FMCG: Ads not catching up with sales speed?

Financial reports from major FMCG companies reveal a declining ratio of ad spending to revenue. Experts analyze the reasons behind this shift

FMCG: Ads not catching up with sales speed?

The fast-moving consumer goods (FMCG) sector in India has traditionally been a heavyweight in the country's advertising landscape, consistently commanding a significant portion of the advertising expenditure (AdEx). Even amidst the challenges posed by the Covid-19 pandemic and economic downturns, FMCG companies have maintained their dominance, accounting for nearly one-third (Rs 31,000 Crores in 2023) of the total AdEx.

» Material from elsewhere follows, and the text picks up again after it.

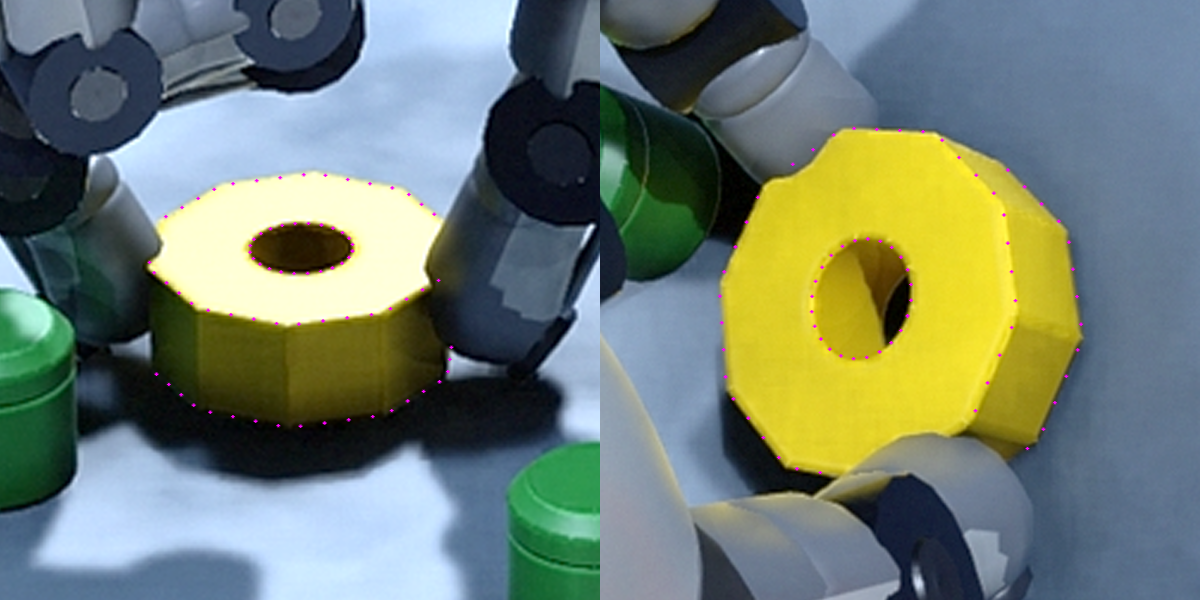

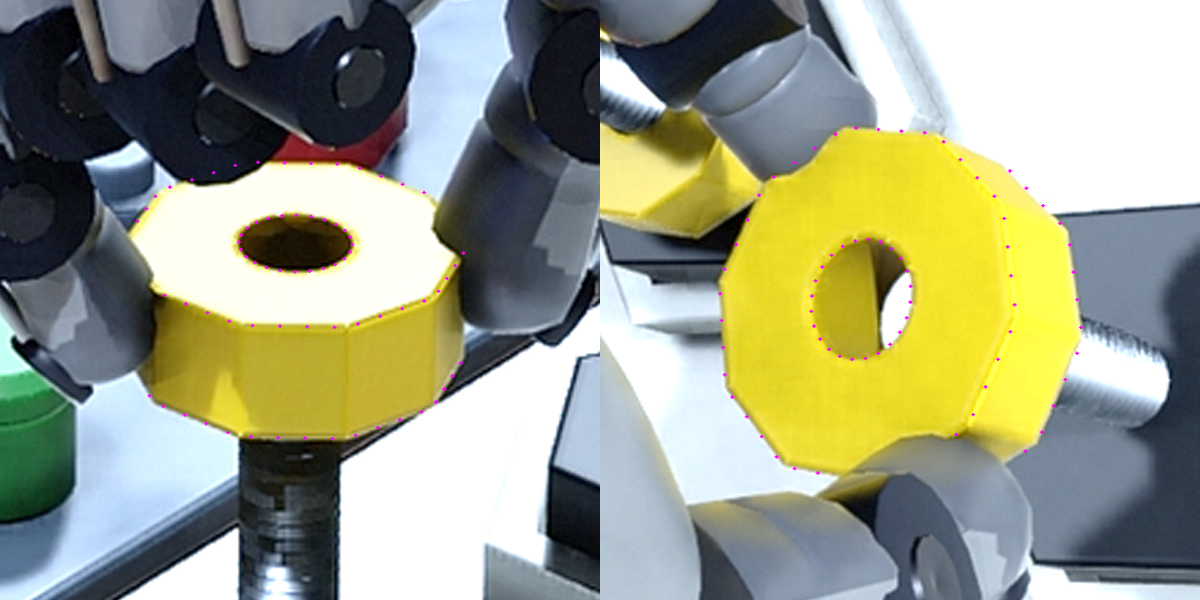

However, recent analyses of financial reports from leading FMCG players reveal a concerning trend: advertising expenses are not aligning with revenue growth. Despite witnessing steady revenue increases, companies like HUL, Dabur, Marico, and Nestle are not proportionally increasing their advertising spends.

For example, Dabur experienced consistent revenue growth between FY20 and FY23, ranging from 2.3% to 12.0% year-on-year. However, their advertising expenses saw fluctuations, with declines observed in recent years. Similar patterns were noted with other major players like HUL and Marico.

Historically, FMCG giants allocated 7-12% of their revenue to advertising and promotional activities. However, recent data indicates a decline, with the share dropping to 5-7% in 2023.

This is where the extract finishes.